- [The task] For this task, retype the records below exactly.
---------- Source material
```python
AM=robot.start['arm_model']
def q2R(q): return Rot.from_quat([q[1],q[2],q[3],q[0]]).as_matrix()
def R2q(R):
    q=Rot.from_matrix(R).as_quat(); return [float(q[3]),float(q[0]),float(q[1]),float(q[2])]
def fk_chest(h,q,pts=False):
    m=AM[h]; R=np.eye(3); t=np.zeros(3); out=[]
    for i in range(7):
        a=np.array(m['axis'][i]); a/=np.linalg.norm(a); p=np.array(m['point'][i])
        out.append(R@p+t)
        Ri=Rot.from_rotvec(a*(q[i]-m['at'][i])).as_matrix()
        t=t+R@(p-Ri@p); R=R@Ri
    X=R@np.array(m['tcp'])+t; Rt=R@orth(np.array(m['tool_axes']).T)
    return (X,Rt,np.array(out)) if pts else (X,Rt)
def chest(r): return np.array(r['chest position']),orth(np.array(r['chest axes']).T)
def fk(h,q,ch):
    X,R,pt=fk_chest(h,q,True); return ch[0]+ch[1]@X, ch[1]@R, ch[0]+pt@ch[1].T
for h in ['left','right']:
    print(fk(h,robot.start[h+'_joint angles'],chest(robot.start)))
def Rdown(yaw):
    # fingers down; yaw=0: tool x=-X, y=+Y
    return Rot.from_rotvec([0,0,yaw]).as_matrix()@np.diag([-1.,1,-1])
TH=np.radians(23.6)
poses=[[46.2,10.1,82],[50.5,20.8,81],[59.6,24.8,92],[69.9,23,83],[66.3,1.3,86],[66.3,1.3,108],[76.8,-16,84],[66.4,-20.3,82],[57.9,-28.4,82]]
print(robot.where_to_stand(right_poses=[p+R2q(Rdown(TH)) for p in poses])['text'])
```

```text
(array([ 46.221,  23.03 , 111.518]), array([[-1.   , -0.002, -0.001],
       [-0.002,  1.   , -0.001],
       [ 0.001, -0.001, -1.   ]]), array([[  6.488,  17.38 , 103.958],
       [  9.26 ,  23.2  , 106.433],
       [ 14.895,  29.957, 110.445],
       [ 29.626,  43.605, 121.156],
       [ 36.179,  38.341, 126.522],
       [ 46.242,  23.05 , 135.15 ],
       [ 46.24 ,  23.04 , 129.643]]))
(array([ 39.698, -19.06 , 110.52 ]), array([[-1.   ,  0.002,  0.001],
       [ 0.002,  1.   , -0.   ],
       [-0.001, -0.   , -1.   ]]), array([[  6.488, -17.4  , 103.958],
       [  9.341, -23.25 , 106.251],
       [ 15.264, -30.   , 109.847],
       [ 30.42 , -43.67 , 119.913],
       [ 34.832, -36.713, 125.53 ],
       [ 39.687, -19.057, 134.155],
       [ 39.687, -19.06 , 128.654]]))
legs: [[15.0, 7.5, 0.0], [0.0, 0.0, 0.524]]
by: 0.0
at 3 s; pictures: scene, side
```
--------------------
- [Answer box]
```python
AM=robot.start['arm_model']
def q2R(q): return Rot.from_quat([q[1],q[2],q[3],q[0]]).as_matrix()
def R2q(R):
    q=Rot.from_matrix(R).as_quat(); return [float(q[3]),float(q[0]),float(q[1]),float(q[2])]
def fk_chest(h,q,pts=False):
    m=AM[h]; R=np.eye(3); t=np.zeros(3); out=[]
    for i in range(7):
        a=np.array(m['axis'][i]); a/=np.linalg.norm(a); p=np.array(m['point'][i])
        out.append(R@p+t)
        Ri=Rot.from_rotvec(a*(q[i]-m['at'][i])).as_matrix()
        t=t+R@(p-Ri@p); R=R@Ri
    X=R@np.array(m['tcp'])+t; Rt=R@orth(np.array(m['tool_axes']).T)
    return (X,Rt,np.array(out)) if pts else (X,Rt)
def chest(r): return np.array(r['chest position']),orth(np.array(r['chest axes']).T)
def fk(h,q,ch):
    X,R,pt=fk_chest(h,q,True); return ch[0]+ch[1]@X, ch[1]@R, ch[0]+pt@ch[1].T
for h in ['left','right']:
    print(fk(h,robot.start[h+'_joint angles'],chest(robot.start)))
def Rdown(yaw):
    # fingers down; yaw=0: tool x=-X, y=+Y
    return Rot.from_rotvec([0,0,yaw]).as_matrix()@np.diag([-1.,1,-1])
TH=np.radians(23.6)
poses=[[46.2,10.1,82],[50.5,20.8,81],[59.6,24.8,92],[69.9,23,83],[66.3,1.3,86],[66.3,1.3,108],[76.8,-16,84],[66.4,-20.3,82],[57.9,-28.4,82]]
print(robot.where_to_stand(right_poses=[p+R2q(Rdown(TH)) for p in poses])['text'])
```

```text
(array([ 46.221,  23.03 , 111.518]), array([[-1.   , -0.002, -0.001],
       [-0.002,  1.   , -0.001],
       [ 0.001, -0.001, -1.   ]]), array([[  6.488,  17.38 , 103.958],
       [  9.26 ,  23.2  , 106.433],
       [ 14.895,  29.957, 110.445],
       [ 29.626,  43.605, 121.156],
       [ 36.179,  38.341, 126.522],
       [ 46.242,  23.05 , 135.15 ],
       [ 46.24 ,  23.04 , 129.643]]))
(array([ 39.698, -19.06 , 110.52 ]), array([[-1.   ,  0.002,  0.001],
       [ 0.002,  1.   , -0.   ],
       [-0.001, -0.   , -1.   ]]), array([[  6.488, -17.4  , 103.958],
       [  9.341, -23.25 , 106.251],
       [ 15.264, -30.   , 109.847],
       [ 30.42 , -43.67 , 119.913],
       [ 34.832, -36.713, 125.53 ],
       [ 39.687, -19.057, 134.155],
       [ 39.687, -19.06 , 128.654]]))
legs: [[15.0, 7.5, 0.0], [0.0, 0.0, 0.524]]
by: 0.0
at 3 s; pictures: scene, side
```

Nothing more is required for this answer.